How older Democratic voters are responding to Harris replacing Biden
Loading the Elevenlabs Text to Speech AudioNative Player… Easton, Pennsylvania CNN —
Darrell Ann Murphy is relieved, grateful and newly hopeful Democrats can win Pennsylvania and the White House. But she is also still upset, a little mad even.
“Wow, we’re losing Joe Biden,” said Murphy, 83, a retiree who keeps busy teaching the Chinese tile game Mahjong to fellow seniors. “Joe was us. He was every one of us. He cared so much about the middle class and everyone else of course.”
We revisited Murphy this week at her Easton home, and she assembled the same group for a Mahjong game as she did when we first stopped by five months ago. Then, three of the four women at the table said they believed Biden was up to the job and that criticism of his age was unfair.
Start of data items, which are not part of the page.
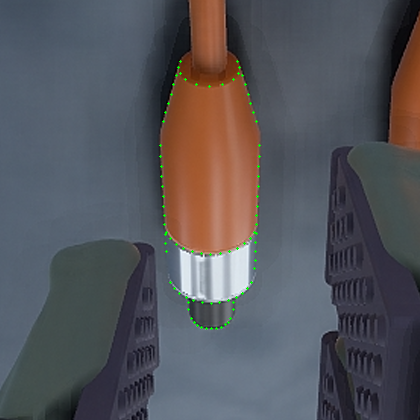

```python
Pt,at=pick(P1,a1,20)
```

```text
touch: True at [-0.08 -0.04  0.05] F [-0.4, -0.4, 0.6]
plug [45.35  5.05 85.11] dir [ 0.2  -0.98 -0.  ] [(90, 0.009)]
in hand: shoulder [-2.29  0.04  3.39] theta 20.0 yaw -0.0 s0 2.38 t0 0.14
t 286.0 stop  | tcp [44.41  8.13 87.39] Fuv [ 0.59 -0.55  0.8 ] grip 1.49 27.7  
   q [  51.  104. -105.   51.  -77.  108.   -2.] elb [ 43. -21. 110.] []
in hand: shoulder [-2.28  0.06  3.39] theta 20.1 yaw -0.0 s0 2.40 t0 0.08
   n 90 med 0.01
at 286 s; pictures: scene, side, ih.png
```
This time, all four said the 81-year-old president was doing the right thing by stepping away from the campaign.
“Surprise and relief” was how Catherine Long characterized her reaction. Long said she believes it was the president’s decision in the end, but added, “I didn’t like how people were telling him to get out of the game.”
Mary Ann Horvath also used the term relief and “much less anxiety.”
We included these voters in our All Over the Map battleground state project because they are all above the age of 70, members of the country’s most reliable voting demographic and residents of one of its bellwether presidential counties. The project’s goal is to track the 2024 campaign through the eyes and experiences of key voters — and what we heard, then and now, about their takes on the Biden age issue was telling.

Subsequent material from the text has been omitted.